Неважно, сколько смертей ты видел, сколько трупов достал из воды, под толстым слоем спекшегося пепла профессионального выгорания живое сердце. И оно остро ноет от разочарования: не спасли, не успели, не вытащили. У меня так точно…
Вот и сейчас оно напомнило о себе в третий раз за утро. Снова растер левую сторону, прислушался. Мотор зашелся ходуном, потом успокоился. Я оглянулся на море, задрал голову, оценивая погоду. Окинул взглядом территорию базы, улыбнулся Рыхуже с выводком котят, которая осторожно вела малышей к мискам возле высокого крыльца.
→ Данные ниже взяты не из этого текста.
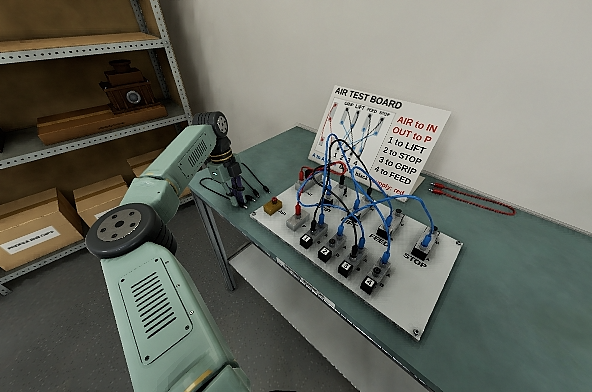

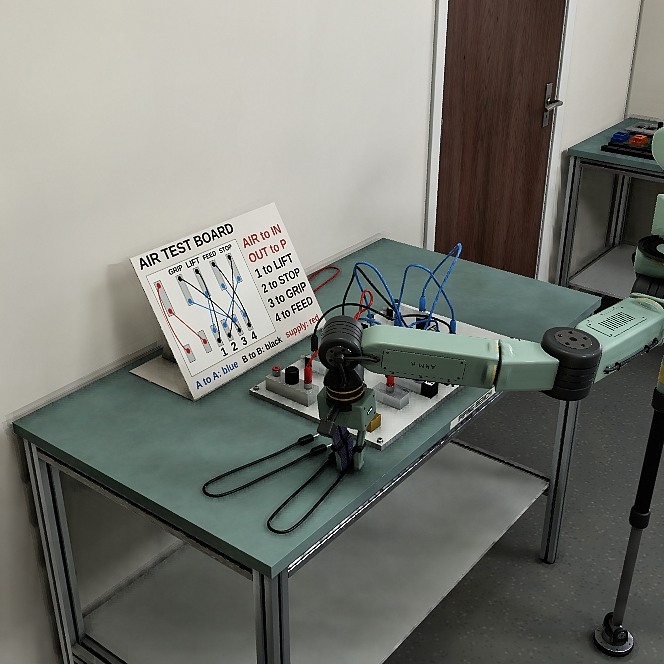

Раздать бы уже, взрослые совсем, Да все руки у нас с Вадимом не доходят.
Кошка меня заметила, сбавила шаг, потом признала за своего и засеменила в мою сторону. Я выкинул окурок в мусорку, присел на корточки, почесал за ушами Рыжуху, погладил каждого котенка. Острый соленый воздух ворвался в легкие, вызвав недоумение. Морской бриз пробрался под футболку, холодными иглами пробежался по позвоночнику. Кошка тревожно муркнула, глядя мне в глаза, и вдруг впилась зубами в левую сторону груди.
Я удивленно охнул и отпрянул. Сдурела что ли? Бешенство от жары? Уже падая, я понял — это не Рыжуха. Это сердце. Прокурил ты, Леха, свою жизнь. Прошляпил. И жизнь, и любимую женщину, и новую любовь…
Глядя пустыми глазами в небо, я улыбался, лежа на песке. Тишина на базе взорвалась криками. Ко мне кто-то бежал, дежурный сто пудов вызывал скорую. Но мне было все равно. Волны накатывали и накатывали, охлаждая горевшую огнем грудь. Я раздвинул губы, желая успокоить старшего своим коронным: не ссы, прорвемся. Но очередная волна накрыла меня с головой и утащила с собой в прохладную безболезненную темноту.
Глава 2
— Лех, друган, ты чё, перегрелся? Алё, гараж! Рота, подъем! На работу пора. Да ты где бухал-то вчера без меня? Сивуху что ли с Васькой, жрали? Говорил вам: не берите у баб Раи, туфту гонит! На коровьем навозе!
Черт, Андрюха да заткнись ты уже. А то не с тобой мы вчера пили Тохину абрикосовку. Какой навоз? Какие коровы? Что ж ты так орешь?! Я пытался продрать глаза, но ничего не получалось. В голове гудел колокол, во рту застрял распухший язык, обдирая наждачкой нёбо.
— Леха, если тренер узнает, кабздец тебе будет. И тебе, и Ваське! У вас же соревнования на носу за честь края! Поднимайся, Нептун ты недоделанный! Тебя уже и комсорг искала. Ты что, на Нептуна подписался? Ну, ты даешь! Мало тебе баб, на русалок потянуло?